Shares of AMC Entertainment (AMC 1.76%) were rising 5.5% higher at 10:57 a.m. Wednesday on no company-specific news.
It comes after Disney‘s latest entry in the Toy Story franchise — Lightyear — failed to live up to expectations. A Wall Street analyst also lowered his price target on the stock yesterday, saying rampant inflation and rising gas prices were altering consumer spending priorities.
Lightyear had been expected to pull in as much as $135 million worldwide during its debut weekend, but managed to generate only $86 million in total, or what had been anticipated to be its domestic box office.
That slowed down the momentum movie theaters were enjoying as moviegoers came out to see Top Gun: Maverick and Jurassic World: Dominion in droves.
Whether the Disney bomb is a one-off event remains to be seen, but B. Riley analyst Eric Wold says a “rapidly changing” economic and consumer spending landscape may be more difficult for AMC to navigate.
When consumers are forced to pay more for food and basic necessities, extravagances like a night out at the movies are put on hold. Wold lowered his price target from $16 per share to $11 per share.
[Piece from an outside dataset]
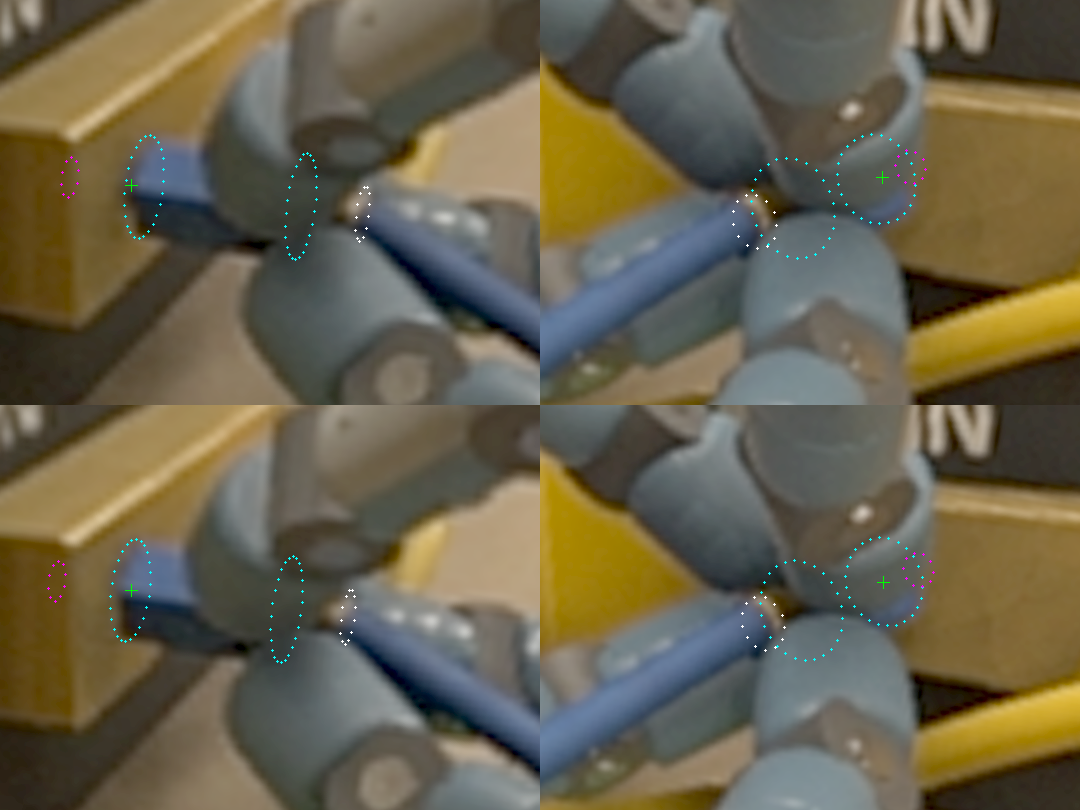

Because AMC is a meme stock, traders really don’t care about those things, looking instead to how often the movie theater’s shares are being chatted up on social media. That’s not a smart way to invest, as a business’s fundamentals will always be more important in the long run.
Watching the antics of AMC and the gyrations of its stock from the sidelines is a wiser course to follow.